I'm having trouble locating high res DEM files. I can easily find arc second granular data (~30m accuracy at my latitude), but beyond that, it appears it's locked down for academic use or by request only. Where are you getting these freely available datasets?

I'm not a GIS person, I dabble in map stuff for personal use, so forgive me if I'm missing something obvious somewhere.



The lack of high res DEM files angers me a lot as well. 30m simply isn't enough and then there are projects like TanDEM-X where it isn't clear why they can't share the 12m x 12m data with the public if it's mostly payed through public funding.
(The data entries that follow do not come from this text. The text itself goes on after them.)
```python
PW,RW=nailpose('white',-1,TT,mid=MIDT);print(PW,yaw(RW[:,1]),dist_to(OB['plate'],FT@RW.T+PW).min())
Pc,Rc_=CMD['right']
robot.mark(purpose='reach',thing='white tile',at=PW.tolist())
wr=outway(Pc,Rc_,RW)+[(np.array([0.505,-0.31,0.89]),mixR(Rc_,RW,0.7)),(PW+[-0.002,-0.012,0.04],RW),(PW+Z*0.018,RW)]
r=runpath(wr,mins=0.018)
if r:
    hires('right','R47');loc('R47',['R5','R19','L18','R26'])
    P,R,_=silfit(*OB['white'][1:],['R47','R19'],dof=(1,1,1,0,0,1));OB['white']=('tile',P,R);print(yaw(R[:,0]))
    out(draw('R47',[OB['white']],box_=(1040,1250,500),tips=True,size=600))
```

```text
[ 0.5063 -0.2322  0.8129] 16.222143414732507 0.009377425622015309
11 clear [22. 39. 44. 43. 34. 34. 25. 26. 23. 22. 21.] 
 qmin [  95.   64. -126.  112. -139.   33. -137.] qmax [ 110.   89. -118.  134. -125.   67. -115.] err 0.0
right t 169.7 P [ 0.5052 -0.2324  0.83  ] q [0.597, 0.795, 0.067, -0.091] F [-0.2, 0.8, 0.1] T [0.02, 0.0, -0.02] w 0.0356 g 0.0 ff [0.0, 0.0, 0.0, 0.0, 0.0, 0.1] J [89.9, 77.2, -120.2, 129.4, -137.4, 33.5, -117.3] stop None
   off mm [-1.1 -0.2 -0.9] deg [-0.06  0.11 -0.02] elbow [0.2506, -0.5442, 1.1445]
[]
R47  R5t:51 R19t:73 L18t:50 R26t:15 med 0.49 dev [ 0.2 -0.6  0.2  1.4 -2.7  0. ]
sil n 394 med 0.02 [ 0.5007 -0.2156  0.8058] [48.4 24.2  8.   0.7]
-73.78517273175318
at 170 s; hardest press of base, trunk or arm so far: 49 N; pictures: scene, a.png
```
If you are in the US, the USGS compiles best available data into 3dep. It's pretty amazing when it's recent Lidar (like you can see hiking trails or where they built temporary logging railroads 100+ years ago).


That’s what I’m talking about- but it’s not available to download at sub arc-second resolutions for regular normies like me.


I guess I don't understand. It's a huge, complicated dataset, but I was able to quickly go from here to 1m datasets in my region:

https://www.usgs.gov/3d-elevation-program/about-3dep-product...


Yes, I agree that data balkanization represents a significant hindrance for further development of openstreetmap. Fifteen or so years ago I was experimenting with importing DEM files from the US into Blender for landscaping, and finding the data was frustrating. Sometimes the data was available at a state website, other times at a federal website, sometimes also available on the website of some mapping program/project. Surveys within a given geopolitical constraint would be found on the website of whichever department provided the funding. I understanding that, even if ignoring legal realities, merging this data into a single "ground" (heh) truth would be a herculean task, scientifically. But there was no common database or delivery method. Some departments would link to FTP sites, other would provide arcgis downloads via an interactive web tool. I'd have to depend on user-maintained blog posts to even find the data. And the best data was always locked away behind secure portals that I couldn't get access to.

Nowadays openstreetmap is running into the same problem at the municipality level. In the US, if I understand correctly, publicly-funded geographic surveys are under copyright to whichever governing entity and not eligible for import into openstreetmap.

Take for example the excellent app Every Door (https://github.com/Zverik/every_door) with a focus on easily adding building information. In the US, openstreetmap has no address information. Either that or very little address information - but none in my area. So it'd be easy for me to add building nodes with house numbers but I won't be doing that. Not only is it a massive commitment, but the data is already available at openaddresses.io. The catch? It's "probably" license-compatible with openstreetmap. Before merging, all that data would have to be reviewed by a team of lawyers. That's not something a software developer can help with.

In existing threads here, a top complaint about OsmAnd is that lack of address information. Try planning a route without addresses, and without constantly switching to Google Maps to convert addresses to coordinates. Not very user friendly! Opensupermaps (https://github.com/pnoll1/osmand_map_creation) is a user-maintained merge of openstreetmaps and openaddresses.io, but it doesn't integrate with OsmAnd's data update system.

And that's how data balkanization is breaking openstreetmap, right now.